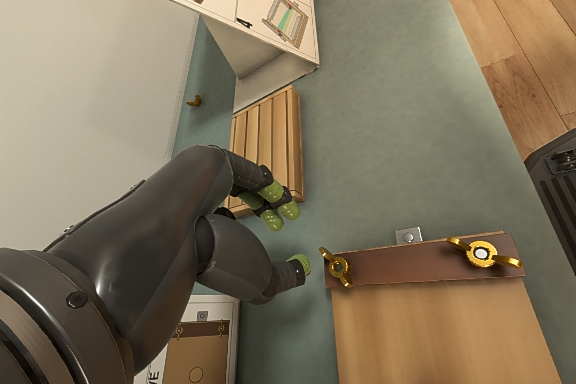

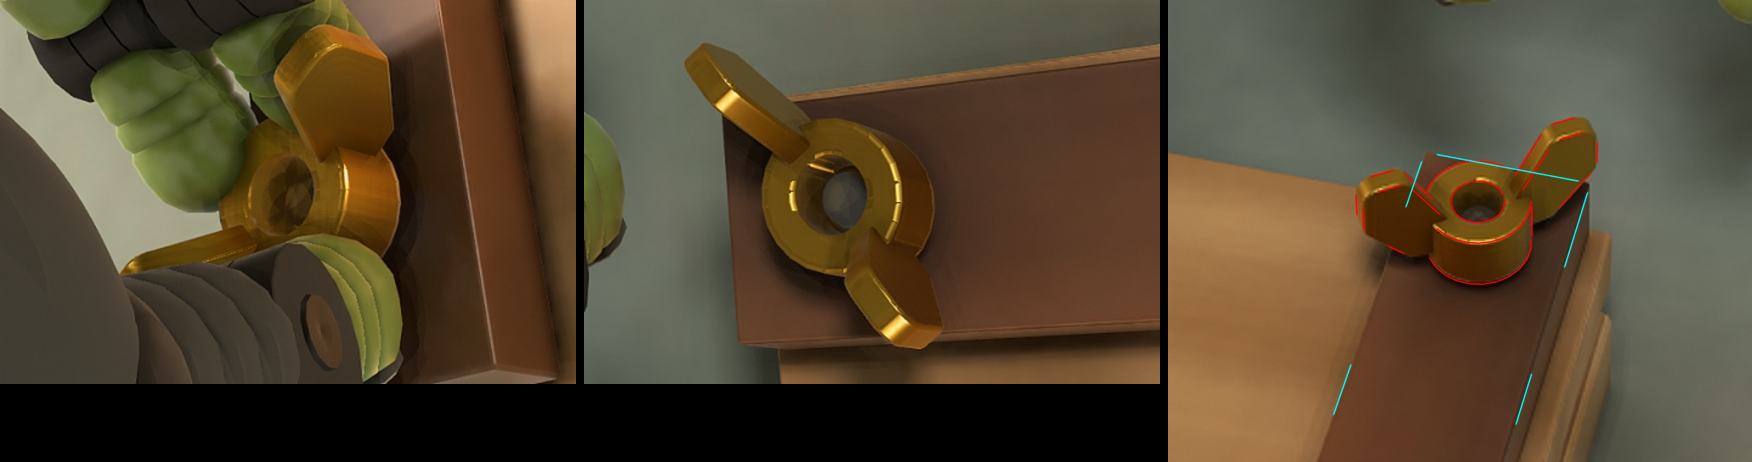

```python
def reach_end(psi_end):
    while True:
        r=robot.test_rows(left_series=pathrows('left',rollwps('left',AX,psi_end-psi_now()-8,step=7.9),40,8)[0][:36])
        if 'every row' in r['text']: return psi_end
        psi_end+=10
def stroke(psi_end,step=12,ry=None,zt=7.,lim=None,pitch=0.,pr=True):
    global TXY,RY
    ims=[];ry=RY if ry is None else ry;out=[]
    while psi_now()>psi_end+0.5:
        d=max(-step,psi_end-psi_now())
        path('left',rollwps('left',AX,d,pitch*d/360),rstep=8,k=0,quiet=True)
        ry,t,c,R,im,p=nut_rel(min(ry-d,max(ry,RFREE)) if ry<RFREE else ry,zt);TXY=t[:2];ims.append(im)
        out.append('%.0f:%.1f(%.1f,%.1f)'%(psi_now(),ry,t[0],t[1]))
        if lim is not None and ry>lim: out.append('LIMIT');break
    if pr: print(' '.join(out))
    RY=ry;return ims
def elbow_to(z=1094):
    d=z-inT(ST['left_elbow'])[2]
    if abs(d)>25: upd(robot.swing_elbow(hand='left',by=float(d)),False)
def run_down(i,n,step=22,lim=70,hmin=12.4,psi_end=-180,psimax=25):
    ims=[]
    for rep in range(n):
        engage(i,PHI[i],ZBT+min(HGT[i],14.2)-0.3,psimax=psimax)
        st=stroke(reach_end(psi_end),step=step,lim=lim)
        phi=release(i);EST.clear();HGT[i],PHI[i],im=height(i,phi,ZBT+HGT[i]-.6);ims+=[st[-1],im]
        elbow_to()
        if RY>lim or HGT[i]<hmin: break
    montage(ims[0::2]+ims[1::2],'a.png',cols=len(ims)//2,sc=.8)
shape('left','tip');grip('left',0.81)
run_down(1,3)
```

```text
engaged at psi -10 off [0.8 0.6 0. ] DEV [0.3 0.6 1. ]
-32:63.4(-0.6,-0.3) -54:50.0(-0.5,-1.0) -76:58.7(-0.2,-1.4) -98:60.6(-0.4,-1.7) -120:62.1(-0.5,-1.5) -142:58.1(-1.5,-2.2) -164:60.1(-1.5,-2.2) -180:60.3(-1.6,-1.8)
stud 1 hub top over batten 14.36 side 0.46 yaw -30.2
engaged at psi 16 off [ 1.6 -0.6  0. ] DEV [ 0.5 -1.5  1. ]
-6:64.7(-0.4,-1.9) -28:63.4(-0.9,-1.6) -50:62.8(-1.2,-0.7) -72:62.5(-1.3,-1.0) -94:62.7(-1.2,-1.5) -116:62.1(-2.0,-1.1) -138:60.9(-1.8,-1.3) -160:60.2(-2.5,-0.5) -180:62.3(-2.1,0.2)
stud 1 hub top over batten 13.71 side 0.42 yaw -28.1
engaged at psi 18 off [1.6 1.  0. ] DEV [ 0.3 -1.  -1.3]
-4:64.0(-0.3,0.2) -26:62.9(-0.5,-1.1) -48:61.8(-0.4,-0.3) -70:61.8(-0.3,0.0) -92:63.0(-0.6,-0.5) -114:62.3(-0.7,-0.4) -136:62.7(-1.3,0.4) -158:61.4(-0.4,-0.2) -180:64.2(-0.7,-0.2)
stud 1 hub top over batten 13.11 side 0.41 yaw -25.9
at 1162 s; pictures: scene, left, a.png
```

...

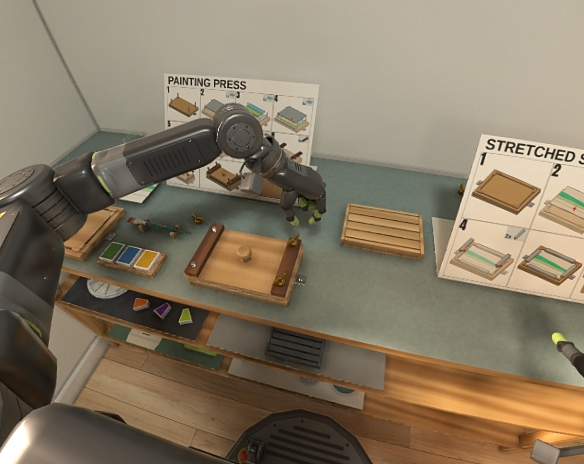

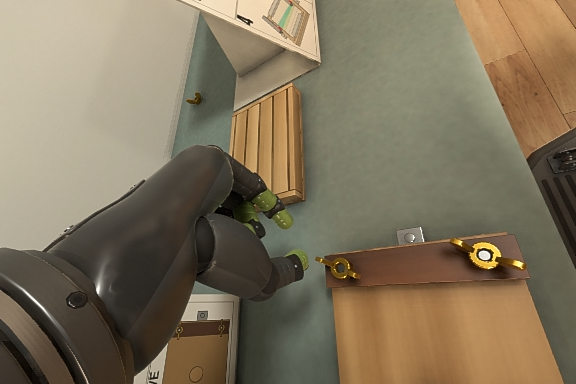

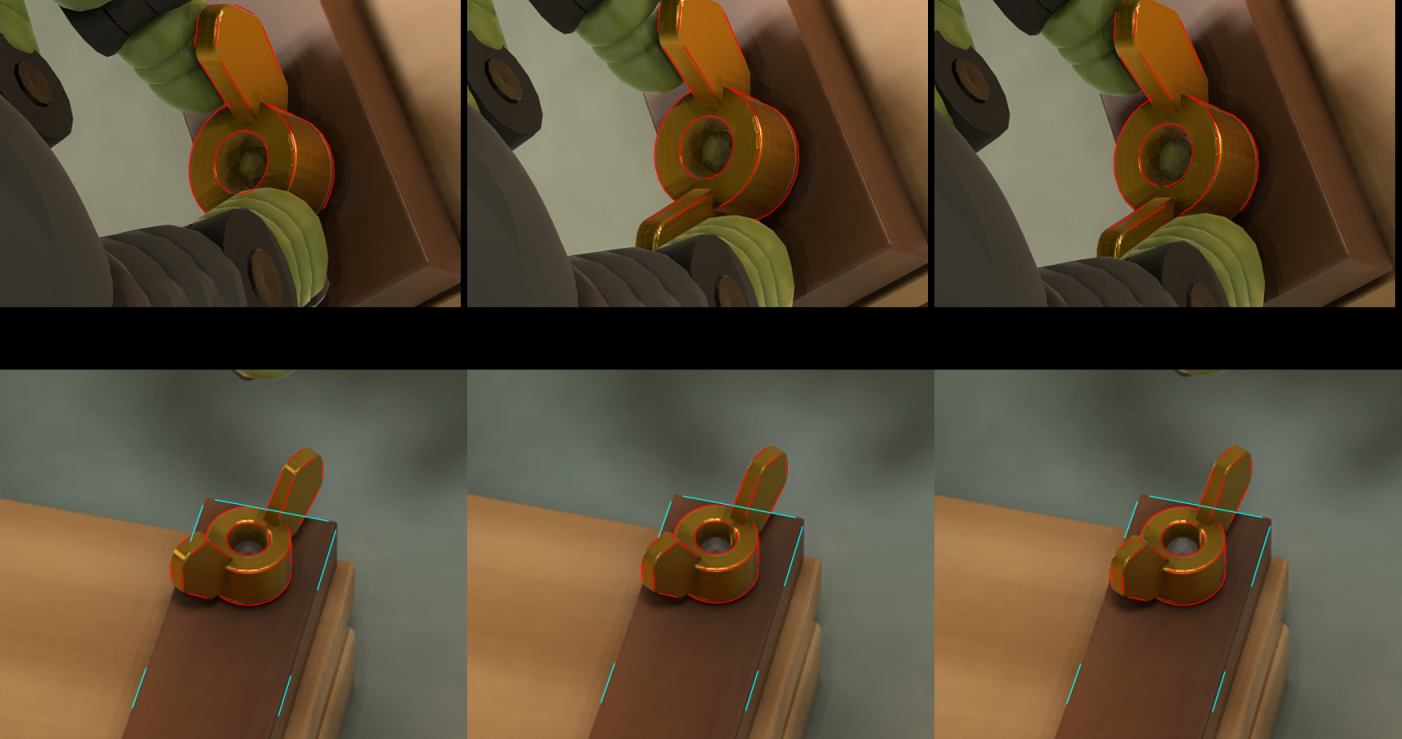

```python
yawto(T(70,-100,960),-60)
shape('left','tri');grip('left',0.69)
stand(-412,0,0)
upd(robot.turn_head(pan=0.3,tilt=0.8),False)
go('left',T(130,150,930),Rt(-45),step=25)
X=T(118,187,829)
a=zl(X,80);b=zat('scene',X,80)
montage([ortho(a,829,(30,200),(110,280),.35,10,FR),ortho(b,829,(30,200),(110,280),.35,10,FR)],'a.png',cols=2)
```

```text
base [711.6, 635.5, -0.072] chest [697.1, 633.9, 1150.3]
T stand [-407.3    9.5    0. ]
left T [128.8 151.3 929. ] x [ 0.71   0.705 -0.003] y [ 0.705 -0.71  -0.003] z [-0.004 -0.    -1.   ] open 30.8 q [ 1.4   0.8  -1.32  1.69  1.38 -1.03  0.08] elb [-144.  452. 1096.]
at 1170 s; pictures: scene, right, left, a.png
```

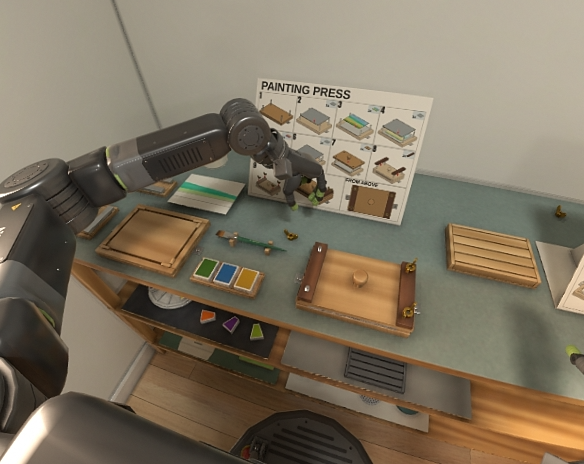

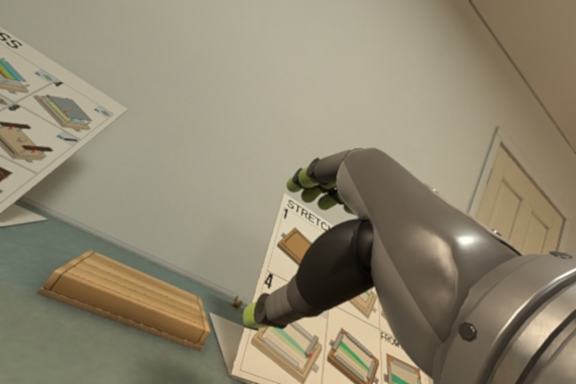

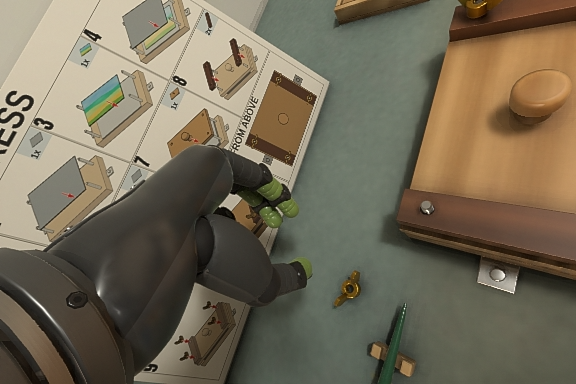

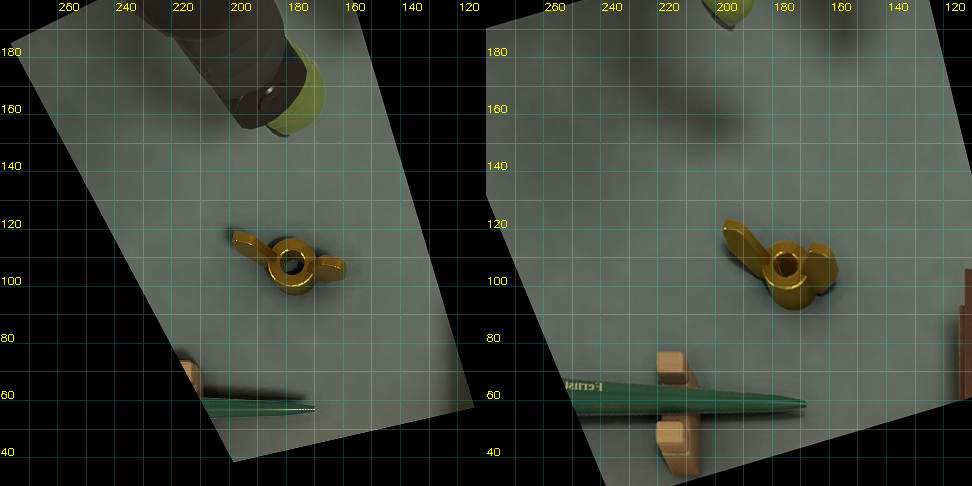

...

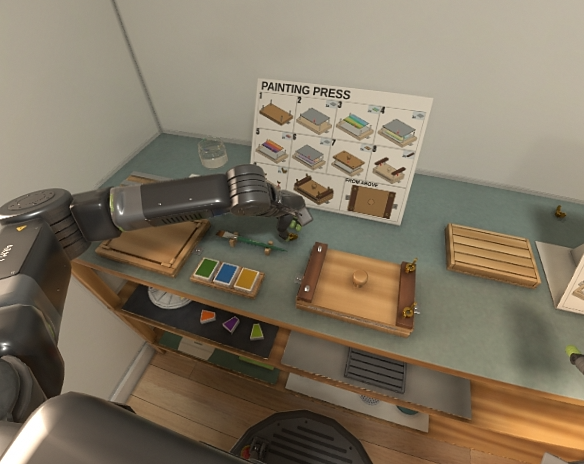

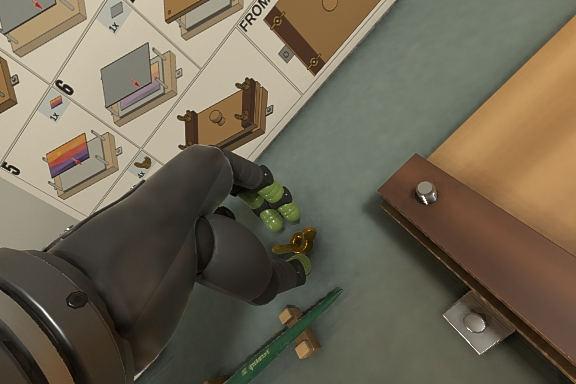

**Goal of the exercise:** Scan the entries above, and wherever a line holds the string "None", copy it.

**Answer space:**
def stroke(psi_end,step=12,ry=None,zt=7.,lim=None,pitch=0.,pr=True):
    ims=[];ry=RY if ry is None else ry;out=[]
        if lim is not None and ry>lim: out.append('LIMIT');break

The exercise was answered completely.